Claro que, tudo poderá ser diferente, se essa afirmação se dirige a uma criança. Por isso é que Taipa de Carvalho conclui que o critério para aferir “o juízo sobre a dependência ou não do mal” (…) é o do homem comum, tendo em conta as características individuais do ameaçado”[10].
Dir-se-á que a ameaça terá de ser idónea a perturbar um homem sensato na sua liberdade de decisão[11].
Portanto, a ameaça há-de ser adequada a provocar medo ou inquietação ou a prejudicar a liberdade de determinação do sujeito passivo.
A ratio da agravação consiste, como diz Taipa de Carvalho[12], “na razoável consideração legislativa de que há, no geral dos casos, uma proporção directa entre a gravidade do crime objecto de ameaça e a perturbação da paz individual e da liberdade de determinação: quanto mais grave aquele for maior será esta perturbação.”
Por isso, conclui que essa agravação (nomeadamente a prevista no artigo 155º, nº 1, alínea a), do CP) se traduz em crime de ameaça qualificado pela gravidade do crime ameaçado.
As circunstâncias agravantes que, no caso do nº 1 do citado artigo 155º do CP, revelam “um maior desvalor da acção”[13], reportando-se quer ao crime de ameaça, quer ao crime de coacção, traduzem um acréscimo da ilicitude em relação ao tipo base ou fundamental.
Voltando ao caso em análise nestes autos, resulta dos factos dados como provados que, a expressão (“qualquer dia dou-te um tiro”) que o arguido dirigiu ao ofendido, seu sobrinho, foi proferida em contexto sério, como decorre dos factos dados como provados, sendo certo que chegou até a imobilizar o veículo que conduzia junto daquele e, abrindo o vidro da porta, apontou-lhe (ao mesmo tempo que lhe dirigiu aquela expressão) um objecto de cor preta (que o ofendido julgou tratar-se de uma pistola).
Até se poderá dizer que é indiferente, para a qualificação jurídico-penal da conduta do arguido, que existissem desavenças entre este e o E…, tio do assistente, com quem este passou a viver desde a morte do pai e prisão da mãe.
O que interessa é que o arguido fez aquele anúncio ao ofendido, de lhe fazer mal no futuro e, para credibilizar o que lhe disse até lhe apontou um objecto de cor preta (que o assistente, julgou ser uma pistola).

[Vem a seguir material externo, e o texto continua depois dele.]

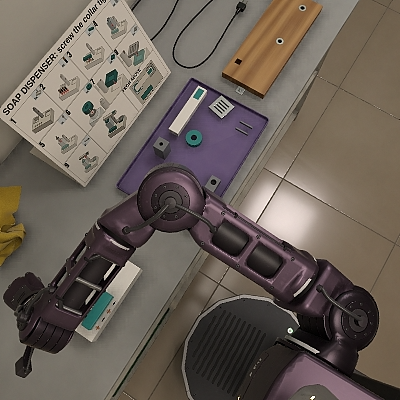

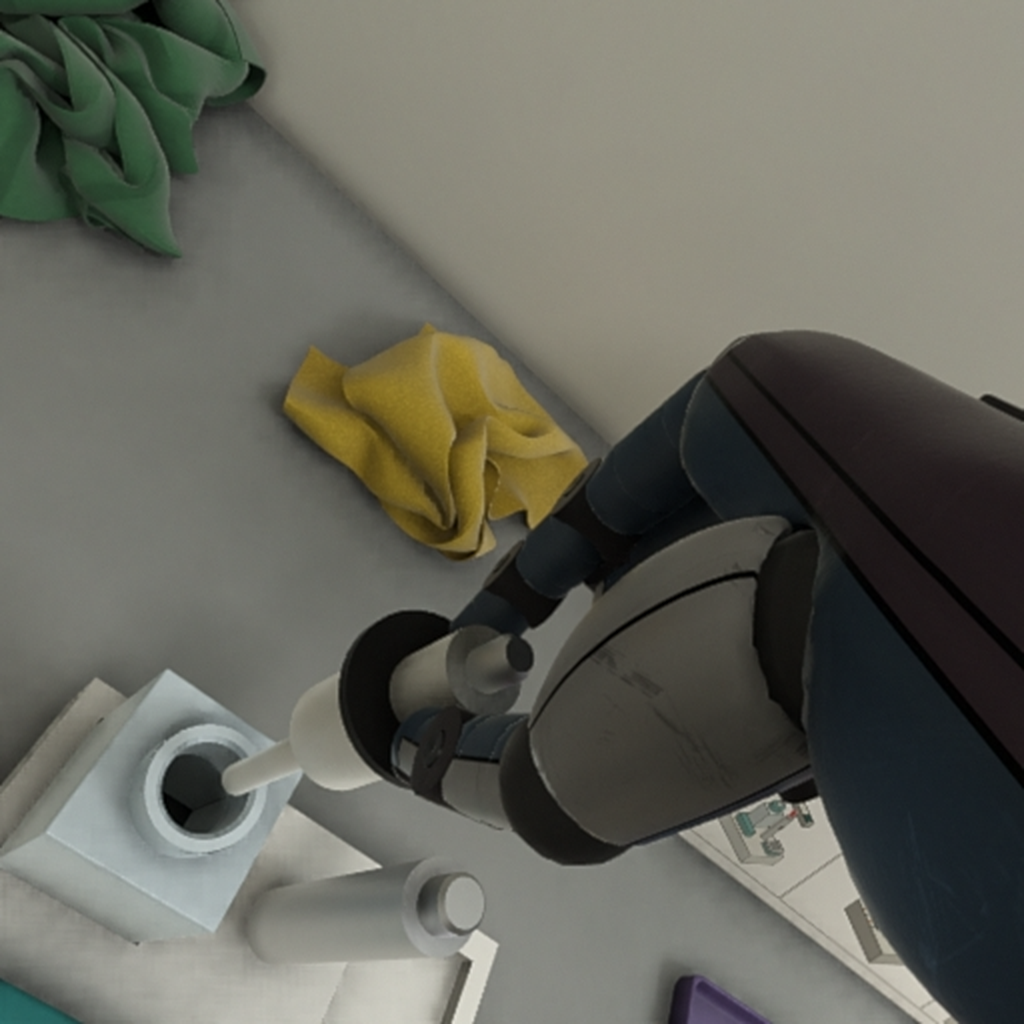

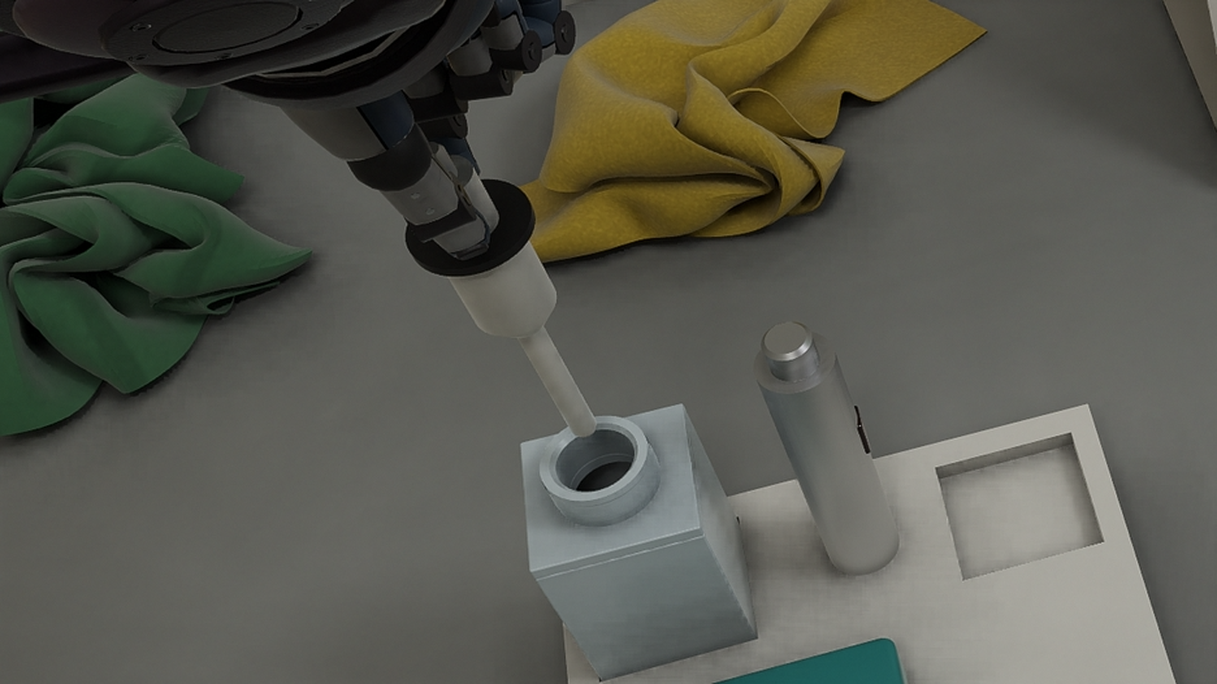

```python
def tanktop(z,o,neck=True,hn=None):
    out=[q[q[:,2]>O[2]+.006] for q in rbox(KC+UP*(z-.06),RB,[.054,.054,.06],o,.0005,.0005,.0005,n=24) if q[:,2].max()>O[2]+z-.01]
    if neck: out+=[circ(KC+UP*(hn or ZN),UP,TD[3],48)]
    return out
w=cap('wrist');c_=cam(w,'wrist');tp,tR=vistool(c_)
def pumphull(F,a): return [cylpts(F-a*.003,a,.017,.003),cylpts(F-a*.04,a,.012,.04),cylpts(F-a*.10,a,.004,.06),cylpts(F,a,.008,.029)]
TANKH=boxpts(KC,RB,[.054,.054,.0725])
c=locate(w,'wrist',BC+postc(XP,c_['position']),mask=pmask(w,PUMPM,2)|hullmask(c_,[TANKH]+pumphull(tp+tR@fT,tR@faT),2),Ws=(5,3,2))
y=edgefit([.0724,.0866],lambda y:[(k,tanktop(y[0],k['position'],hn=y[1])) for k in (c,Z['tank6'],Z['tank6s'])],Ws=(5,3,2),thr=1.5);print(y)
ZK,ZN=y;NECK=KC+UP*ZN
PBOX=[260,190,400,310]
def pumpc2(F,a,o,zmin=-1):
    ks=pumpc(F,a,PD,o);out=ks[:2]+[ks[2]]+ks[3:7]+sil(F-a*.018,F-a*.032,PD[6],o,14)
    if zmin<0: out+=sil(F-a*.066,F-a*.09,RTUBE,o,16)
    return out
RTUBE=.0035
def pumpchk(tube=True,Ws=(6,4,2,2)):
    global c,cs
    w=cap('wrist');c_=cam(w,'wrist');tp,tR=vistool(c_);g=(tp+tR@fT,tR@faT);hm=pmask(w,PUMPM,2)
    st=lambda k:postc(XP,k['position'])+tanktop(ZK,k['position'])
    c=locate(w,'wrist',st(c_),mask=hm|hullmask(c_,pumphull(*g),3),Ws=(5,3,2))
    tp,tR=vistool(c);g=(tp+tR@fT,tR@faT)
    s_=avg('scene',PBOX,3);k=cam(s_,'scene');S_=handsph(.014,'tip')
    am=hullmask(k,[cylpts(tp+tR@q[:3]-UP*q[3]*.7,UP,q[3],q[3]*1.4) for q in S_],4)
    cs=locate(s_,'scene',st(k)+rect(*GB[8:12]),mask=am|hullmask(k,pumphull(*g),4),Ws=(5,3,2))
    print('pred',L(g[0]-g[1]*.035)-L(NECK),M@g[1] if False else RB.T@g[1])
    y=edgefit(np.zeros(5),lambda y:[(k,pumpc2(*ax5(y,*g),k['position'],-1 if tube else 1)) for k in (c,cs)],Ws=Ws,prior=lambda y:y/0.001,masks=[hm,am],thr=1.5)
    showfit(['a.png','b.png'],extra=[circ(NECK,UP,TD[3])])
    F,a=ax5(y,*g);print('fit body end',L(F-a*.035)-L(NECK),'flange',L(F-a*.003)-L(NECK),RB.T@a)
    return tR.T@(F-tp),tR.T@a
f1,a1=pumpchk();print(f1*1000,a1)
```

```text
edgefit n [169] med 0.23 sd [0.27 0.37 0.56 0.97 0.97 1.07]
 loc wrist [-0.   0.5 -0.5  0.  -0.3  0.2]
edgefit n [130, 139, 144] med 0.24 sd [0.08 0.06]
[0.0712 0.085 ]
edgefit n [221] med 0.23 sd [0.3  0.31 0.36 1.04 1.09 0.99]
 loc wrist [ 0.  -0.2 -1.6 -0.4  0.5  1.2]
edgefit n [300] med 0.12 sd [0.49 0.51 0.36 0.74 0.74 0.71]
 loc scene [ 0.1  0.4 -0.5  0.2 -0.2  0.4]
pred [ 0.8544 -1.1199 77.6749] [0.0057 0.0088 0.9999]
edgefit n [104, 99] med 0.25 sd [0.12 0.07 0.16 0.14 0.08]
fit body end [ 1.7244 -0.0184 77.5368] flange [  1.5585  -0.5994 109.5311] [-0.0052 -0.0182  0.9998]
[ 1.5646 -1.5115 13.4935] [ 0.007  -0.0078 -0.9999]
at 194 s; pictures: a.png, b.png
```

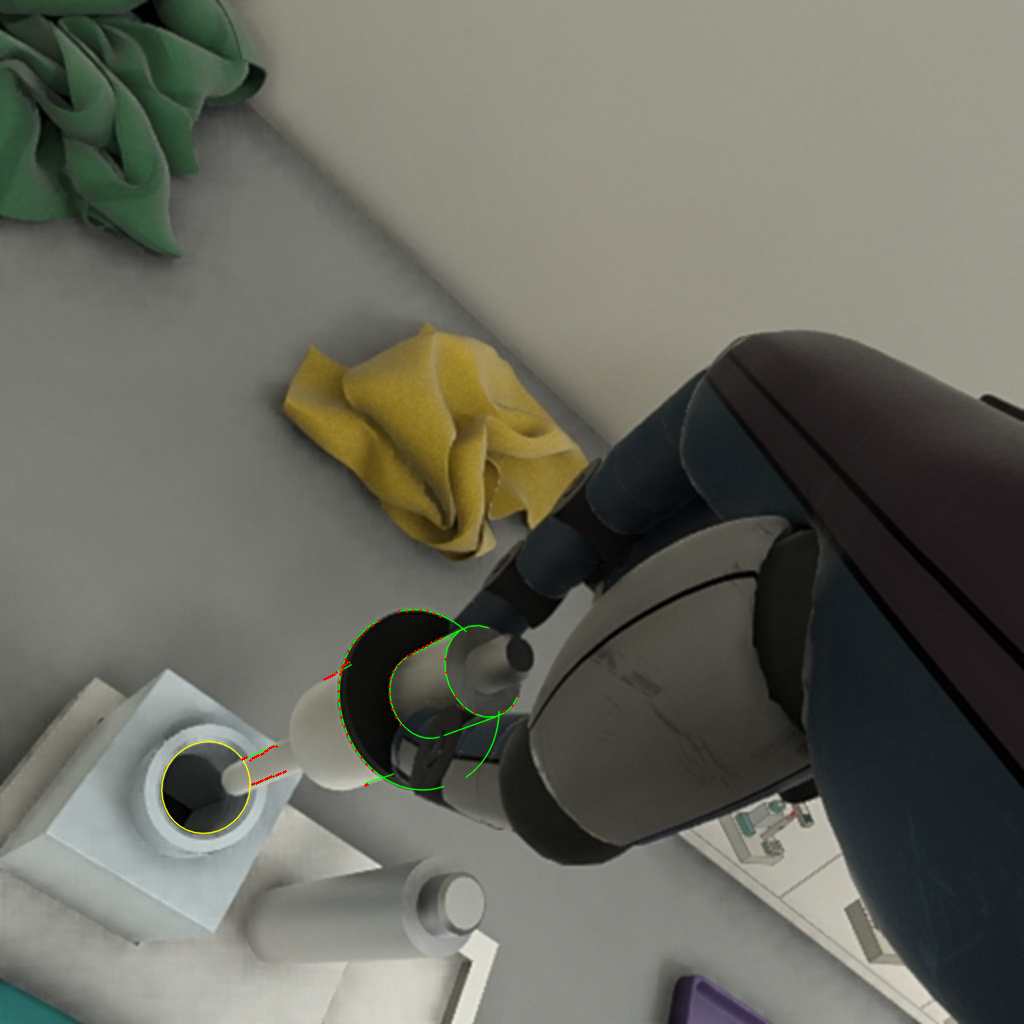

Sendo o arguido tio do assistente não lhe era difícil antecipar ou prever que (perante a vivência do assistente, cuja mãe matou o marido que era pai do assistente e de um irmão gémeo, o que naturalmente marca e perturba durante toda a vida qualquer filho) apontando-lhe o referido objecto de cor preta, aquele se convencesse de que se tratava de uma pistola e, portanto, que aquela ameaça era séria e se iria concretizar no futuro, ficando receoso e afectado na sua liberdade de determinação, como sucedeu.
Naquele contexto, a “mensagem” de quem diz a outrem, ainda por cima seu sobrinho, “qualquer dia dou-te um tiro”, significa (como é do conhecimento comum) que a vai no mínimo ferir (já que a dita agressão futura é com um tiro que, todavia, pode não ser fatal, nem o atingir gravemente).
O que é determinante para o crime de ameaça é aquele anúncio de um mal (no caso de crime de ofensa à integridade física) e não o concreto objecto que o arguido empunhava e apontou simultaneamente ao seu sobrinho.
Como o arguido não disse, por exemplo, “qualquer dia dou-te um tiro que te mato”, não se pode deduzir da expressão que utilizou (qualquer dia dou-te um tiro) que quisesse significar que o pretendia matar, ainda que o assistente acredite que corre risco de vida e evite sair de casa sozinho (factos estes provados relativos ao pedido cível formulado nos autos).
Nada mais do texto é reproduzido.